A problem with this separation occurs at the points of overlap. Different camps model their tokens and vocabularies in different ways, both from a grammar and syntax perspective.

For example, in health care it is possible to model a surgical operation as a data structure with a "body site" attribute. (FHIR R4 procedure) does precisely this. It is equally possible to model a procedure by including the body "site" either as a qualifier of a type of procedure, or as part of the procedure definition itself. Snomed-CT does precisely this. Both approaches might use the same concept for the body site itself (e.g. the hip), but they would use separate property concepts for the property of "has body site" itself. This separation of approach can lead to massive divergences. Taking the structuralist approach and extending it results in archetypes of the kind modelled by OpenEHR. Taking the ontological approach further leads to complex nested expressions which are nigh on impenetrable.

Health record query can be achieved via the use of a standard language such as SPARQL or a specialised form of query such as AQL. However, when querying the attributes of a user as part of an attribute based access control policy, a completely different way of representing query may be used.

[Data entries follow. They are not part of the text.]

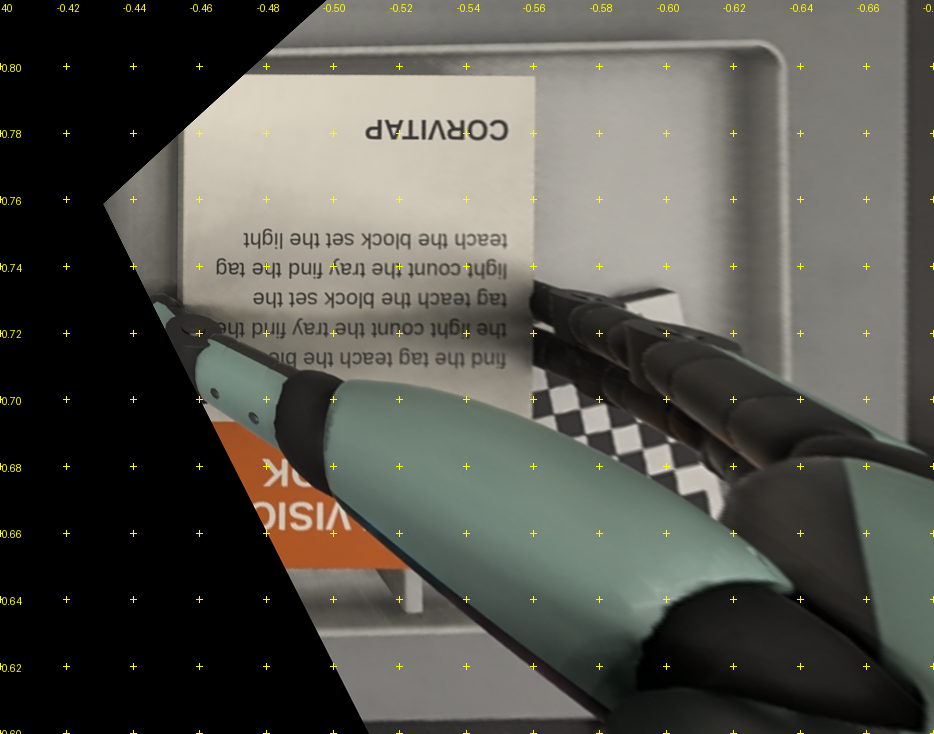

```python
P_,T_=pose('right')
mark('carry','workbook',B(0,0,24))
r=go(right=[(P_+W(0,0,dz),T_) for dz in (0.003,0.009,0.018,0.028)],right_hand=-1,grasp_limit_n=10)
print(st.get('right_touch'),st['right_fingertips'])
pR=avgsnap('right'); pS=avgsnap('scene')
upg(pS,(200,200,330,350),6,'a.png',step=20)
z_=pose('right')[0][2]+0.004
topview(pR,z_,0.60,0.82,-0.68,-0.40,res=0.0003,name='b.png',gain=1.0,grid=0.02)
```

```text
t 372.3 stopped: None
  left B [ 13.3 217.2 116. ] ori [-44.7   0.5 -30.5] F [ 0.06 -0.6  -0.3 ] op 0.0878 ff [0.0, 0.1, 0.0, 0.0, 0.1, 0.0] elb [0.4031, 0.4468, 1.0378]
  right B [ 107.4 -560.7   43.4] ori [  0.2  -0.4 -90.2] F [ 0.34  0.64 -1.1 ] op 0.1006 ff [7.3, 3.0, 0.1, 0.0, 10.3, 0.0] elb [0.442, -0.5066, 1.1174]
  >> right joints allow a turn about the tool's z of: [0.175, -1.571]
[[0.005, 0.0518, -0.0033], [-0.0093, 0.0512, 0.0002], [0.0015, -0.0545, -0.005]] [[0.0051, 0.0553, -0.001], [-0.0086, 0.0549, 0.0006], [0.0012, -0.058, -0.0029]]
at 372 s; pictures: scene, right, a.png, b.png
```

Having a grammar and syntax that encompasses both semantics and structure, and makes the use of the common overlapping concepts much easier to manage. Having a common syntax for query definition means that a rule in an ABAC policy can use the same syntax as a health record query. Having a common message format in line within interoperability standard such as FHIR makes sure that the data is never locked in an information silo. A classic structural concept such as an encounter record and its semantic definition, can be seamlessly integrated.

Selecting one language is not an option. For example, it is possible to model data in OWL2 DL by extensive use of complex OWL constructs including functional properties, property domains, ranges, precise cardinality. It is also possible to model query as OWL expressions, except for function parameters. However, the purpose of OWL is to support reasoning, and reasoners use the open world assumption.. Data models and data query uses a closed world assumption and query languages are declarative in nature i.e. instructions as to what to do. Using OWL for purposes other than reasoning and or classification is like using English to prove Pythagoras theorem.

Bringing the languages together, at least as a temporary measure to solve a particular set of information requirements, seems worthwhile. Hence a new language.

The syntaxes themselves and references to the underlying grammars ae further described in the article Discovery information modelling language.